Christ,” he muttered in the darkness. He should just cut his losses and get the hell out of Dodge now, before he dug himself any deeper. But he wouldn’t. That much he knew for certain.

 

***

 

GRANDMA Beck’s inner sanctum was one Gracie had rarely breached in the seventeen years of living here. Carolina Beck had been an intensely private woman, known by all, yet truly known by none, least of all her granddaughter. As Gracie closed and locked the door, she couldn’t help feeling like a trespasser. The room was freezing cold and after the sweltering heat of downstairs it brought gooseflesh to her arms and shivers through her body. She looked around for the vent, thinking this explained why the rest of the house hadn’t cooled. Obviously, all of the air dropped into this room and went no farther. Maybe if she closed the vent a little, it would force the cool air to the rest of the house. But the outlet had to be behind one of the heavy pieces of furniture, because she couldn’t find it anywhere else.

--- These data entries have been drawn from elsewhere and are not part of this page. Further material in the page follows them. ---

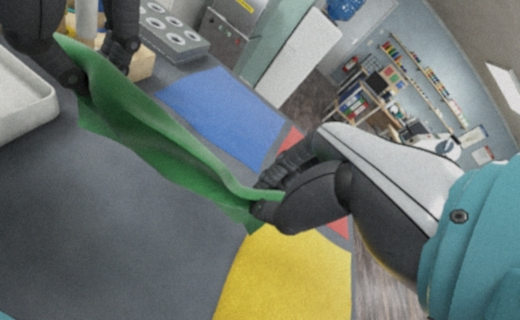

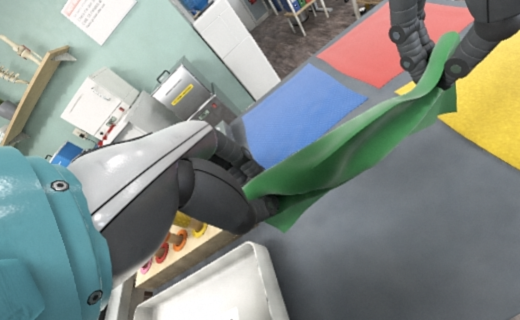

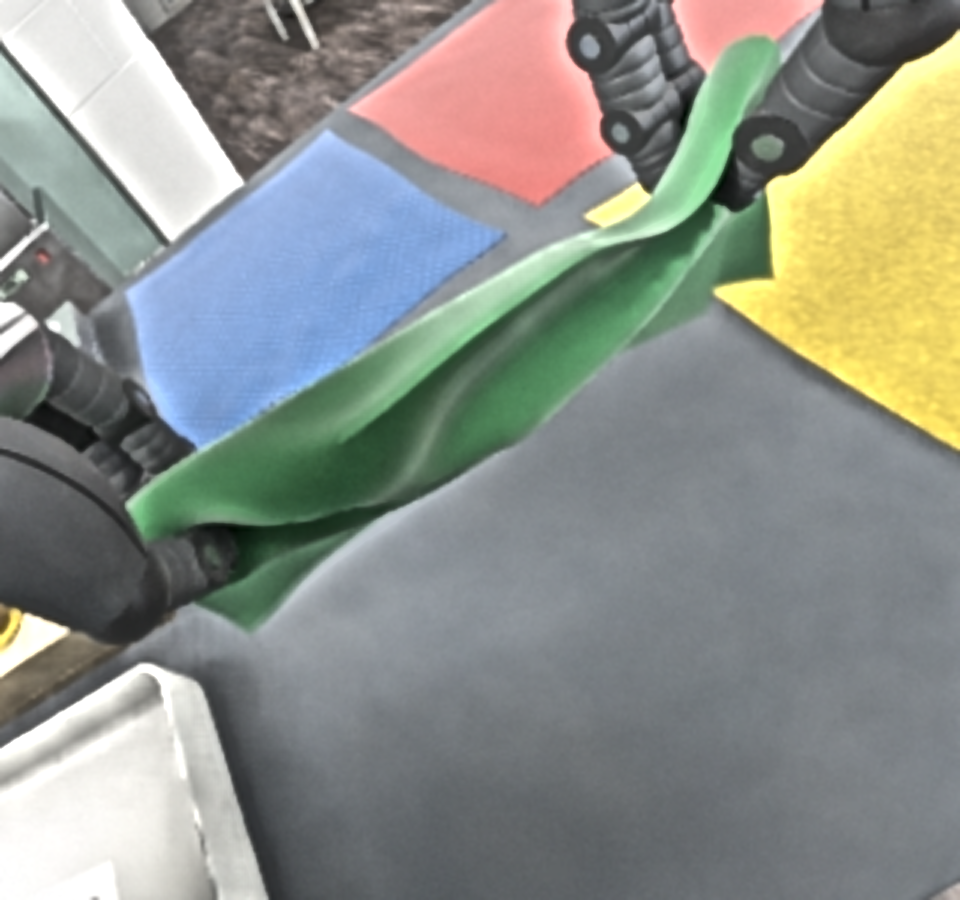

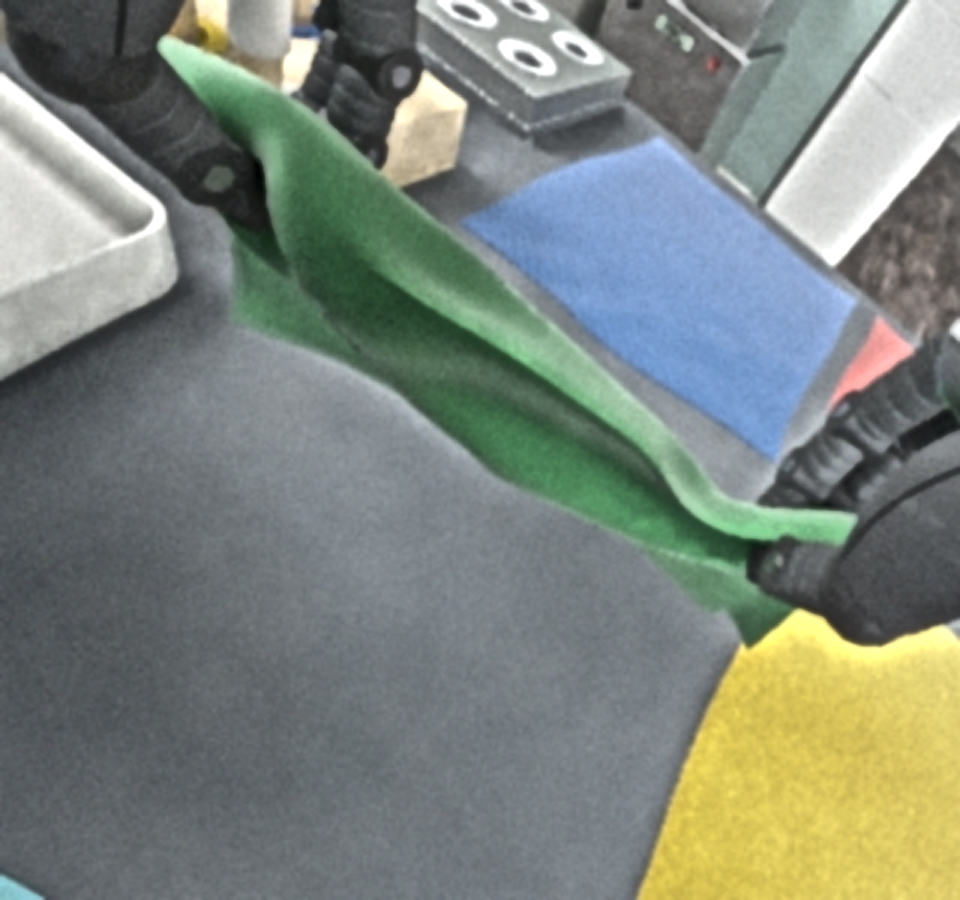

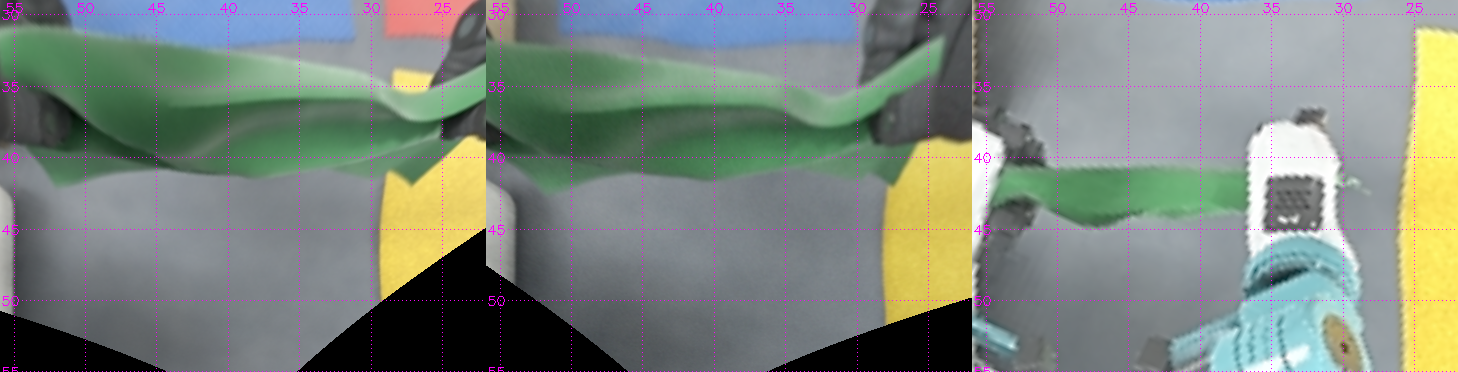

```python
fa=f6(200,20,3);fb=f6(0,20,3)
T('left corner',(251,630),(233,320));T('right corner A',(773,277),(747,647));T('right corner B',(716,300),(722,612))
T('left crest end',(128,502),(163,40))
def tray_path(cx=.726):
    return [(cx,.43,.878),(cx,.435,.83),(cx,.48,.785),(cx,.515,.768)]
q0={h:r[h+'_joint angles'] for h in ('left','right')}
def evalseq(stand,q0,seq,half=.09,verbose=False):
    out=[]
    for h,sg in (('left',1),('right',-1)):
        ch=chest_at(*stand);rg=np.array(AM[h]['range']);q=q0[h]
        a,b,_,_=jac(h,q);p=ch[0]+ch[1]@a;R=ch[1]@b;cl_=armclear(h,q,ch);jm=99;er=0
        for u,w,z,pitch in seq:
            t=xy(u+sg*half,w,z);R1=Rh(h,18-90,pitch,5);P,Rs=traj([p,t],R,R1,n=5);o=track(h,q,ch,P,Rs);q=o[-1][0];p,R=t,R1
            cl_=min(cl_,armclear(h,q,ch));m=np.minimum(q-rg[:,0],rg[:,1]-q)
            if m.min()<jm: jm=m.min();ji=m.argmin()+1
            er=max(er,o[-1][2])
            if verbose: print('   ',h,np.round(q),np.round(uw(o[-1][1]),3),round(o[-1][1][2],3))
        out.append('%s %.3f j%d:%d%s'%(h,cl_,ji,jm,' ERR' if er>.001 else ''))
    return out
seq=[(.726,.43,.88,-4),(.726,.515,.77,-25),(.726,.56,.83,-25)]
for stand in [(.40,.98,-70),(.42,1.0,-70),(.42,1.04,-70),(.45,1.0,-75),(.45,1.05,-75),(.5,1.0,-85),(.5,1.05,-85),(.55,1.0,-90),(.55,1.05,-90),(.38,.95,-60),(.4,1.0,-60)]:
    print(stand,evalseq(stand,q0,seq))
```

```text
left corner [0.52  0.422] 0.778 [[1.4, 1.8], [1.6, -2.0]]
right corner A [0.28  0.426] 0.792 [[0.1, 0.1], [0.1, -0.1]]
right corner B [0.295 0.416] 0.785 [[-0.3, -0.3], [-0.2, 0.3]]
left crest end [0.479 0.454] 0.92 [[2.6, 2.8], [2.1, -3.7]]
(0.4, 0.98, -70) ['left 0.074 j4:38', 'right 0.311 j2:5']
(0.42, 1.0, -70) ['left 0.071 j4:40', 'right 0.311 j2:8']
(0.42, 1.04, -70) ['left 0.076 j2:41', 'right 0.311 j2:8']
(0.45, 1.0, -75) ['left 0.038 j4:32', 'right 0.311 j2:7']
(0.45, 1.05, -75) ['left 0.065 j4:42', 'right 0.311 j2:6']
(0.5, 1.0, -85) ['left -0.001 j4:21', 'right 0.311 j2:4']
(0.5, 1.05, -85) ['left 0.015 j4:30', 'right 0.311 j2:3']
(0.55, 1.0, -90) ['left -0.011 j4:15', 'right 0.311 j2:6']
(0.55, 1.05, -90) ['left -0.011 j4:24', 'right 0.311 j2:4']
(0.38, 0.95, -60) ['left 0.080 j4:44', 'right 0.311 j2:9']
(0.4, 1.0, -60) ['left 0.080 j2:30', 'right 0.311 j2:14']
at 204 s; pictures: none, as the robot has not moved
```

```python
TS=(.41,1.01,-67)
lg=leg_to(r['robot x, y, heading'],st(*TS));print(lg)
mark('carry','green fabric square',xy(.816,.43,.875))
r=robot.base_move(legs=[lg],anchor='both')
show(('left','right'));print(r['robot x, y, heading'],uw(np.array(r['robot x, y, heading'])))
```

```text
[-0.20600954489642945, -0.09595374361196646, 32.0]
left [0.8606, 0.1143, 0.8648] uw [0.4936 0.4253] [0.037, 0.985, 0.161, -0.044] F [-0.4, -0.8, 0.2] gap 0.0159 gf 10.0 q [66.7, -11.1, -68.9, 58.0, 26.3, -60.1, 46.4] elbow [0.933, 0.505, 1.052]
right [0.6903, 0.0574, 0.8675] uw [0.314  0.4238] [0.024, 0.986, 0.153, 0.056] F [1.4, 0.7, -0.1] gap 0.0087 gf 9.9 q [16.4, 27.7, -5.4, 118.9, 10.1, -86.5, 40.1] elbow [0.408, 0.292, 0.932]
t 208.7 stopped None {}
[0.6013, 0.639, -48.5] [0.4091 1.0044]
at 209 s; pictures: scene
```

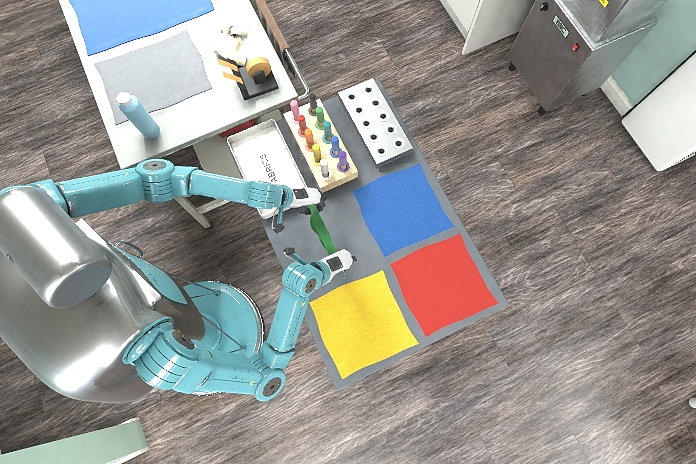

Frowning, she gave up her search. Trying to keep her mind blank, she stripped and remade the bed, pausing for a moment with the old sheets in her hands. They smelled of Avon’s Skin So Soft lotion, which her grandmother had used since the beginning of time. The scent pulled her back to when she was young and Grandma Beck had held her and loved her. Tears blurred her eyes as she dumped the sheets in the laundry basket.